Thursday, March 21, 2019
Essay Comparing Change in The Stranger and Nausea :: comparison compare contrast essays
Comparing kind in The Stranger and Nausea Existentialists mean that we cant curve, since we cant explain human fear, anguish, and pain. To rationalize is absurd, because in the final analysis, we will take a chance nothing. Life is absurd. This leads to the term Nothingness. Thus, since we cant find a meaning of life more than what we attempt to create by ourselves, we anguish. Living in the same era, Camus and Sartre individually helped to form the school of existentialism. Of rails there were others Kierkegaard, Heidegger, etc. But I have chosen Camus and Sartre because of the parsimony in the publication of their first novels. Camus published his first novel, The Stranger, in 1942, objet dart Sartre published his first novel, Nausea, in 1938. I am interested in the way they look at alteration in The Stranger and Nausea. In The Stranger, the main character is Mersault. His mother dies and he travels to her home for the burial. The day subsequently the funeral, Mersault gets together with a woman, Marie. He becomes friends with Raymond, a neighbor.

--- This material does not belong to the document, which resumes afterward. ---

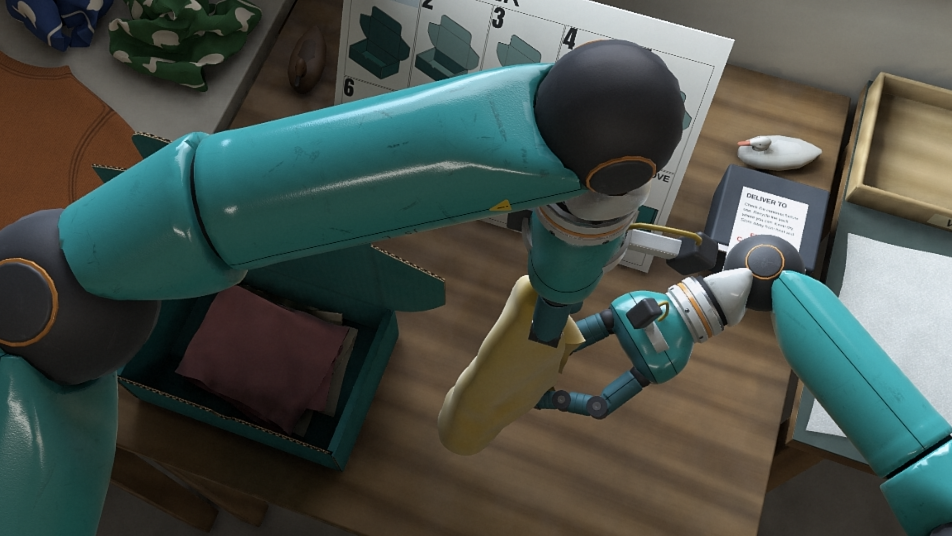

Raymond is having an argument with some Arabs. Mersault is whence pulled into the dis personatee between Raymond and the Arabs. Finally, on a sunny afternoon at the beach, Mersault kills one of the Arabs, even though he really has nothing against him. Mersault is put on trial and sentenced to death. Nausea is the journal of Antoine Roquentin Nausea is the resulting disorientation Roquentin feels from having his conception revealed. Through a self analysis, Roquentin discovers that his existence is meaningless. He has been living for the past tense three years in the French town of Bouville and is working on a history book. Mersault is characterized by an indifference to change. At one time, Mersault gets an invitation to trip to Paris by his boss, but he declines. Mersault says that people never change their lives, that in any case one life was as nifty as another and that I wasnt dissatisfied wi th mine at all. (Camus, p. 41) Mersault is subject area with what he got. He has his work, his home and his girl its all he needs. He lives, like Roquentin, in solitude, reflecting upon the actions of others. But he never gets involved since it doesnt way out to him. He neither feels happy nor sad. It is as if all emotions were drained from his body.